Over all, I think that this was a very positive step forward toward my ultimate goal of better health and better quality of life. I will be reading and rereading the binder of information that the SWLP provided and waiting for them to mail to me my next appointment. I am aiming to attend one support meeting per month, because the people there offer more than just encouragement, they have lived this and really know better than even the doctors how it is to live this surgically altered life. Also, I will keep trying to lose weight, because that will reduce some of the risks associated with the surgery.

Please let me know if you have any questions, because I want to help anyone I can, and I can also learn from you! Thank you.

Friday, April 17, 2009

Better than gaining.

I saw my doctor this morning and I was filled with trepidation when I was led to the scale. I knew that I hadn't eaten the way I should have in the past month. I knew I hadn't been to the pool as often as I should have been in the past month. I knew that I was PMSing and feeling bloated. This was going to be a disaster, and my doctor was going to be upset with me.

I stepped on the scale and I lost 1 pound. HOW? It makes no sense. All I can think of is that the thyroid medication, that I started on 8 weeks ago, is still kicking my metabolism into gear and working despite my bad behavior. Just imagine how much weight I could have lost if I had stayed on track. What a wasted opportunity, but I guess it is better than a gain.

Bonus: My blood pressure came back down into the normal range.

This coming Tuesday, April 21st, I will be going to my orientation for the surgical weight loss program at EMMC. I have so many questions to ask and I am worried that I won't get them all answered. I have been trying to find out what to expect from support groups and Medicare, but all I get is generalities and told to ask some other department. I am getting very tired of misinformation, and avoidance. Medicare has been the worst. They really don't want to give out information. Can you tell that I am frustrated? I just hope that I will get more information at the orientation. I will blog again after that meeting.

Wednesday, April 8, 2009

Oops

I need to get back on track. Only 6 weeks into this attempt to lose weight and I have already fallen off the wagon. I am not being as careful about what I eat and I am not making it to the pool as often as I should.
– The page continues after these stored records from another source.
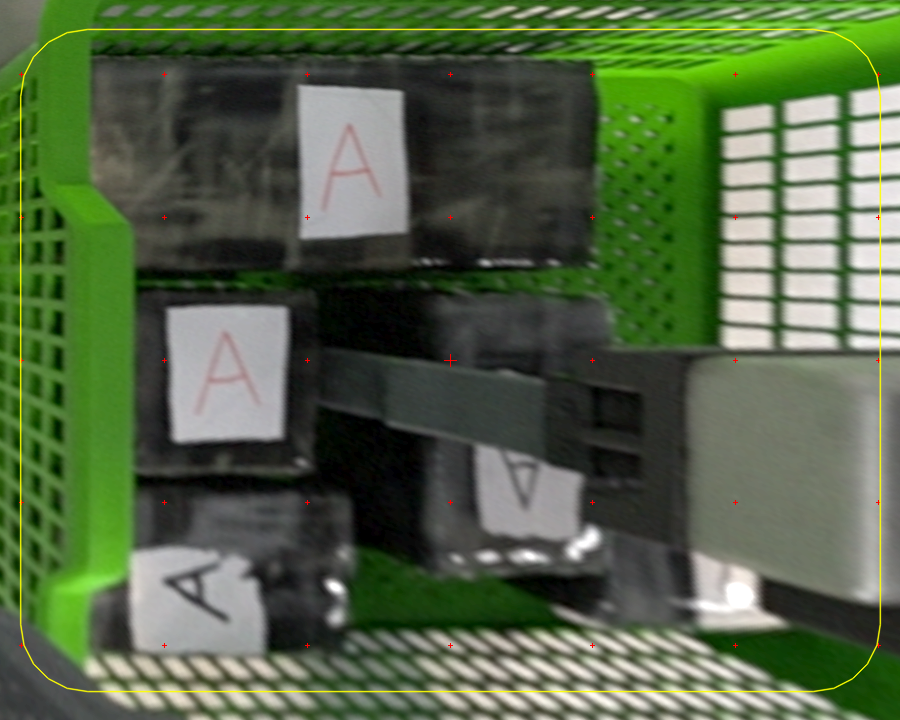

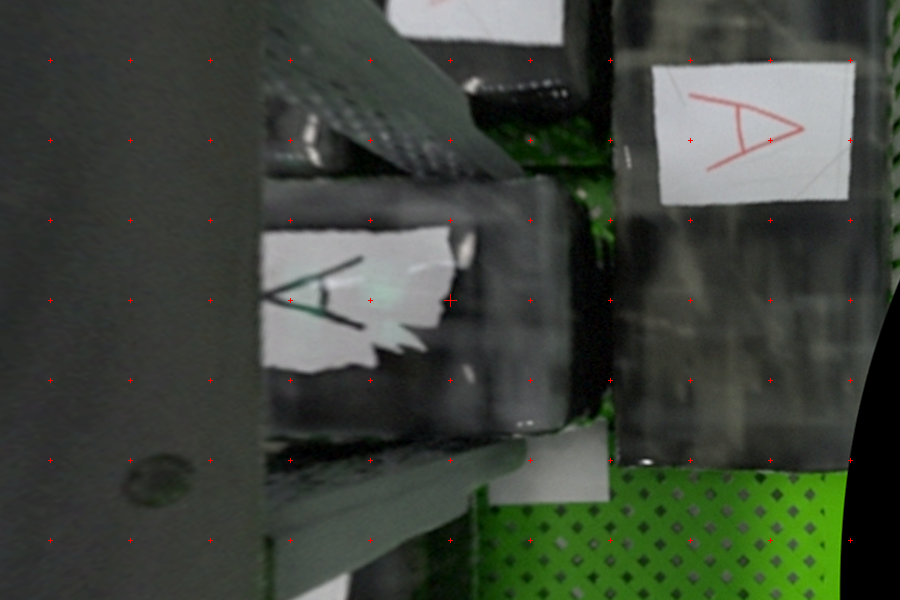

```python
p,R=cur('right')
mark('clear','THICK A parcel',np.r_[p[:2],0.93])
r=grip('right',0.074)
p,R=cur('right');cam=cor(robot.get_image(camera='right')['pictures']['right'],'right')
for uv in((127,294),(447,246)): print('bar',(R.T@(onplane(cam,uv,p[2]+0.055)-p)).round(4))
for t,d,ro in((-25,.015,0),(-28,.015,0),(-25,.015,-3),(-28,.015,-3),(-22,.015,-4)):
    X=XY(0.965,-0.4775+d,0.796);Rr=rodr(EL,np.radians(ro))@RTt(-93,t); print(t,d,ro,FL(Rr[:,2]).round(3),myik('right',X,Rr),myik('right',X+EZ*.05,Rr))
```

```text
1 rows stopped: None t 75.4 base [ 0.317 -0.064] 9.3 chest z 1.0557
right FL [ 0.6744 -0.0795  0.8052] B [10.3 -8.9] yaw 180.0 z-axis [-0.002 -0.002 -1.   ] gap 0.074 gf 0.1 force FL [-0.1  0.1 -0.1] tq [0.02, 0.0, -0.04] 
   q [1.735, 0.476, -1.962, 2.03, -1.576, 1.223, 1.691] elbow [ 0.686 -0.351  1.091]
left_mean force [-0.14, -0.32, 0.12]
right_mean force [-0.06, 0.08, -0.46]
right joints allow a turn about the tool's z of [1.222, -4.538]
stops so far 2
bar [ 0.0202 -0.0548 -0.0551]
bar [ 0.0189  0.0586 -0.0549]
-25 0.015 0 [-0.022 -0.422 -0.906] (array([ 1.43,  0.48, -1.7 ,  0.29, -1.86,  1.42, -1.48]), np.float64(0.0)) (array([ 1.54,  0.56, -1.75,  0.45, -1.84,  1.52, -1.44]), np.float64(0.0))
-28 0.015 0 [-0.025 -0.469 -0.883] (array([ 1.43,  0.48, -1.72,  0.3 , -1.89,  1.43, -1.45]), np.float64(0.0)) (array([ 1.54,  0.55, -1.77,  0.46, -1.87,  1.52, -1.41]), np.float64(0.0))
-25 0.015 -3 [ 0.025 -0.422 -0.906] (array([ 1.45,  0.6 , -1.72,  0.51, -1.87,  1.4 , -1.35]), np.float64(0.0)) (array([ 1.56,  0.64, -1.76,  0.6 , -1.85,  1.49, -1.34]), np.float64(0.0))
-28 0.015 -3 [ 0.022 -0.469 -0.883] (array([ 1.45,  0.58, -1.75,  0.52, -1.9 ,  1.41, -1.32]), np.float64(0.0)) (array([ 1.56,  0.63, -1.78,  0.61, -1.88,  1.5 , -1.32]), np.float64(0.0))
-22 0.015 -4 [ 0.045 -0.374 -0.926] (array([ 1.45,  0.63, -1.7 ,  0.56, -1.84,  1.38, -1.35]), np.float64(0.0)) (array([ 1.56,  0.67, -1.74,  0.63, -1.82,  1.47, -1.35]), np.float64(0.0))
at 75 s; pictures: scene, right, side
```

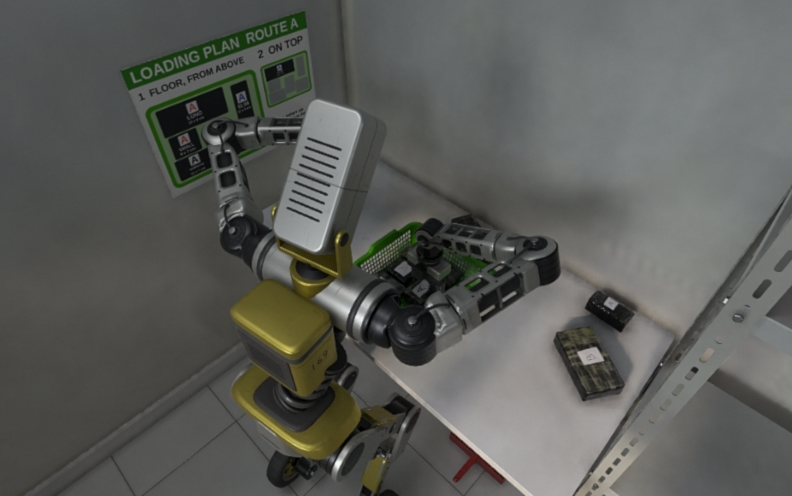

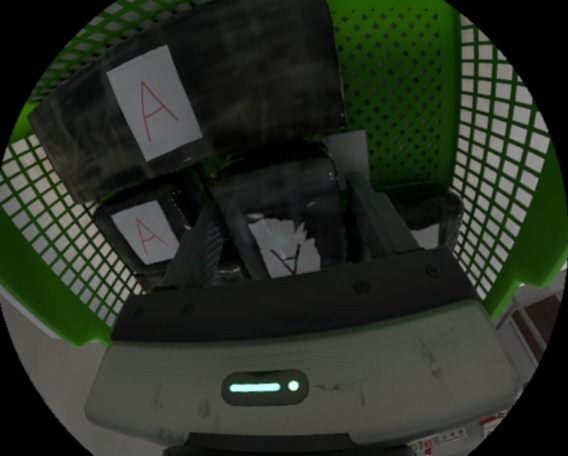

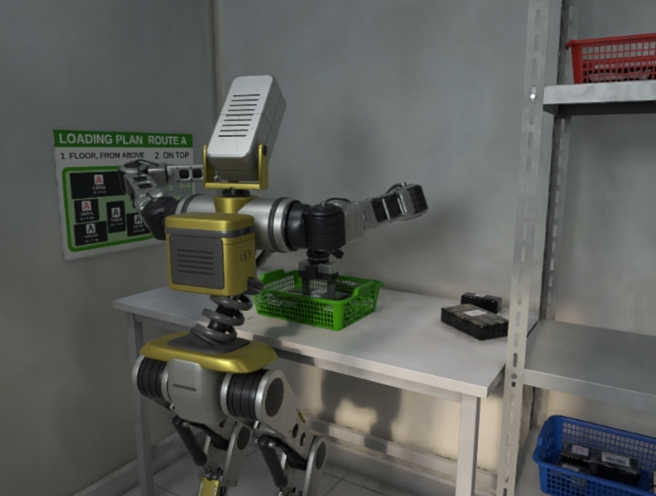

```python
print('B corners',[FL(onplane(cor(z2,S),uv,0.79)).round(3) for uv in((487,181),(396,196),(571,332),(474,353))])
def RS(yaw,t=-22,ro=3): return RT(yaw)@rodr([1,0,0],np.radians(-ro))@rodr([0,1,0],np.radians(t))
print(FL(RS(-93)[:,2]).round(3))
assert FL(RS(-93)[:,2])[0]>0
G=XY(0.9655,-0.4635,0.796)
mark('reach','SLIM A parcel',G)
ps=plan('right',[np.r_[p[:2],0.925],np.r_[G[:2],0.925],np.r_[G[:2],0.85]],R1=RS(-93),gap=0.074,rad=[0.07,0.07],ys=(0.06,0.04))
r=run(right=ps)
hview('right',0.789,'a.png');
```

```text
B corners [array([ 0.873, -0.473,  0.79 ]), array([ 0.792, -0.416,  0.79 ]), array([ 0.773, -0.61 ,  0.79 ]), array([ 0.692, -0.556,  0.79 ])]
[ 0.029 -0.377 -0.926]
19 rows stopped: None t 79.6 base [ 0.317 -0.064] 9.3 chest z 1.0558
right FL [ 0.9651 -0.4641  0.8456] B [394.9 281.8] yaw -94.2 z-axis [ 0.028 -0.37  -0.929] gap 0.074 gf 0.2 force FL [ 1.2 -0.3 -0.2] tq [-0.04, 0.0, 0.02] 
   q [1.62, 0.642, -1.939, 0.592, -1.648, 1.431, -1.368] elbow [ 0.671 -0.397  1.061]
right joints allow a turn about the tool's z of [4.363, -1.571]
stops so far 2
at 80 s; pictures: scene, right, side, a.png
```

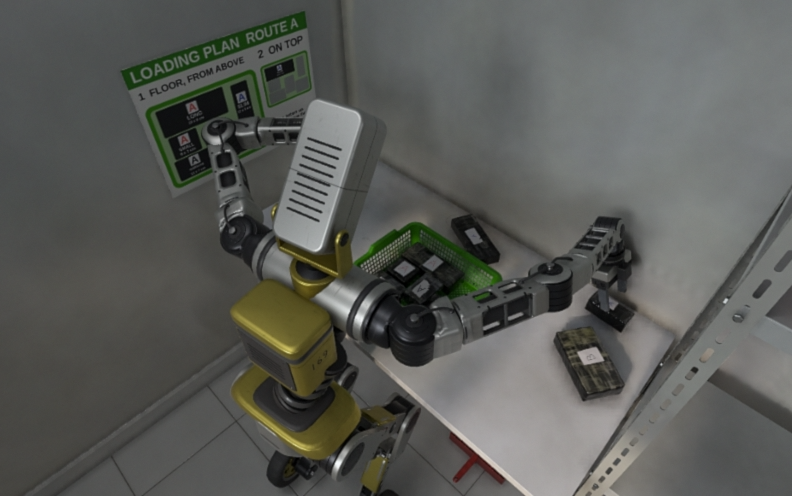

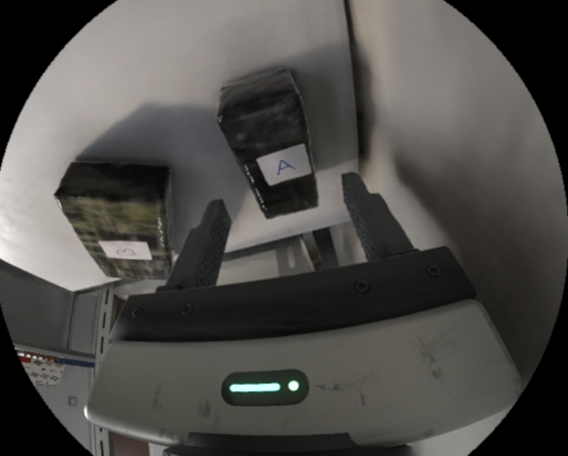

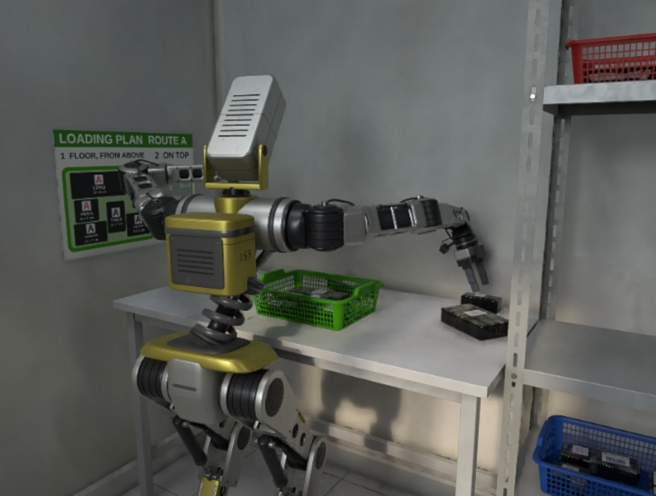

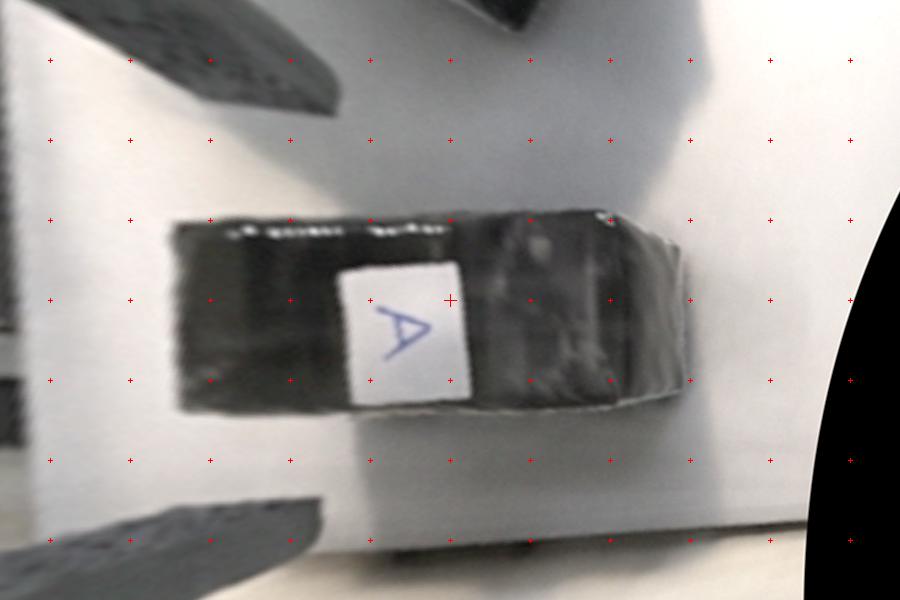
I thought I should post that I am going to try to get back on track so that I would have some public accountability. Anonymity allows me to briefly think I am getting away with something when I consume food that I know I shouldn't. Who am I kidding??? Myself obviously, because the doctors scale is very objective and will show no mercy.

My next doctors appointment is on April 17th, and I will let you know then how this re-commitment has gone.